Une croissance tirée par le secteur privé… et par les ménages
L’analyse du HCP éclaire les mécanismes de cette reprise. Les entreprises financières et non financières demeurent le moteur principal de la création de richesse, représentant 45,7 % du PIB. Leur rôle va plus loin : elles sont à l’origine de près de 60,3 % de l’épargne nationale et assurent 59,2 % de l’investissement brut (FBCF).
De leur côté, les ménages et les ISBLSM (institutions sans but lucratif au service des ménages) contribuent à hauteur de 28,4 % du PIB, tandis que les administrations publiques pèsent pour 14,8 %.
Ce rééquilibrage entre secteur public et privé modeste mais tangible suggère une économie marocaine qui se tourne davantage vers l’initiative privée, l’investissement entrepreneurial, et une croissance plus autonome.

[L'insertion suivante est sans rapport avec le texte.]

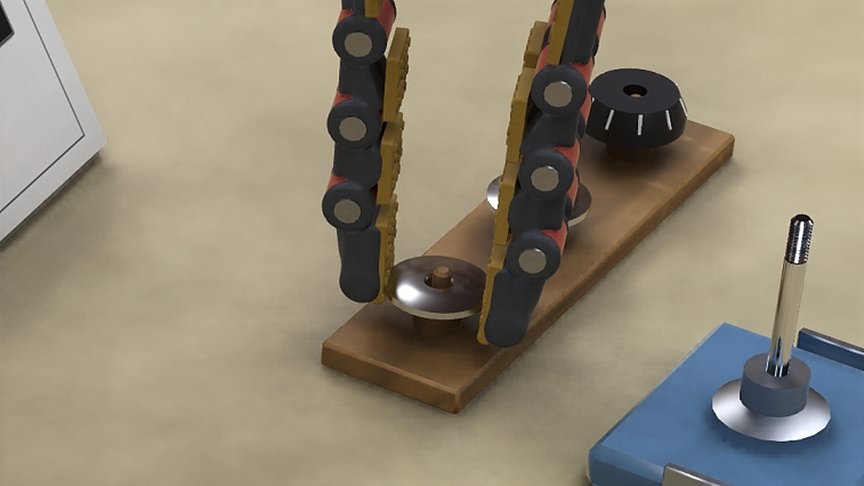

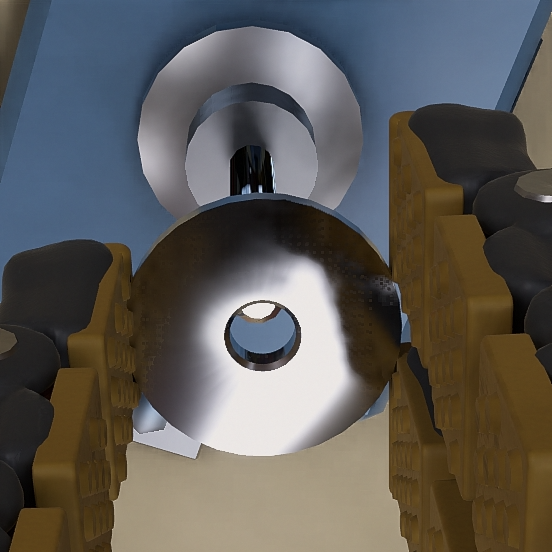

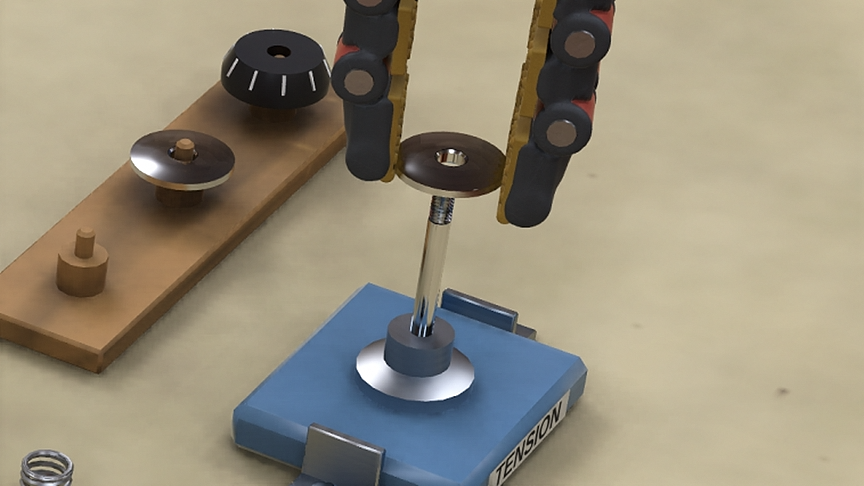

Autre signe positif : le revenu national brut disponible (RNBD) atteint 1 709,1 MMDH, en progression de 7,7 % sur un an. Et, dans ce partage de la richesse nationale, ce sont les ménages qui restent les principaux bénéficiaires : 63,1 % du RNBD leur revient, les administrations publiques captant 20,3 %, et les sociétés 16,6 %.
Résultat : le revenu disponible brut (RDB) moyen par ménage atteint 1 059,7 MMDH, en hausse de 6,7 %.
Pouvoir d’achat retrouvé et investissements en net redémarrage
L’un des aspects les plus encourageants du rapport du HCP concerne le pouvoir d’achat des ménages. Grâce à une inflation maîtrisée modérée, à 0,9 % en 2024 —, le RDB par habitant s’élève à 28 808 dirhams, soit une hausse de 6 % sur un an. Conséquence : le pouvoir d’achat s’améliore de 5,1 points, contre seulement 1,8 point l’année précédente.
Côté investissement, la dynamique est tout aussi nette. La formation brute de capital fixe (FBCF) atteint 422,5 MMDH, en hausse de 13,9 % par rapport à 2023. Cette reprise est portée avant tout par les sociétés privées, dont les investissements augmentent de 19,9 % sur la période, tandis que les ménages et les administrations publiques renchérissent leur FBCF respectivement de 7,9 % et 3,2 %.
L’épargne nationale, quant à elle, grimpe à 461,7 MMDH, soit une croissance de 11,6 % par rapport à 2023.
Dans les faits, c’est une économie plus solide, plus confiante prête sans doute à investir davantage, à consommer mieux, à créer les conditions d’un développement plus inclusif.
Un regain d’optimisme, mais des fragilités à observer
Pour autant, l’embellie ne gomme pas toutes les fragilités. Le besoin de financement de l’économie nationale s’est détérioré, passant à 1,2 % du PIB en 2024, contre 0,9 % en 2023.
Ce creusement s’explique en grande partie par le basculement des sociétés non financières : elles sont passées d’une capacité de financement de 11,9 MMDH à un besoin de 8,2 MMDH. Parallèlement, les sociétés financières ont également accru leur besoin de financement, à hauteur de 9,1 MMDH.
Cela illustre les tensions persistantes du côté du financement privé que le dynamisme de l’investissement ne suffit pas à masquer. Et cela rappelle que, si le Maroc avance, ce n’est pas (encore) une marche fulgurante, sans précaution.
Si 2024 marque une accélération économique remarquable, elle rappelle surtout que le Maroc avance à la force du collectif : ménages, entreprises et pouvoirs publics tirent chacun leur part. Mais la vraie question reste ouverte : cette dynamique pourra-t-elle se transformer en croissance durable et équitable, capable de résister aux chocs externes et de créer des opportunités concrètes pour tous les citoyens ? Les chiffres sont encourageants, mais la prochaine étape sera de transformer cette prospérité en stabilité réelle, là où le concret rejoint l’ambition.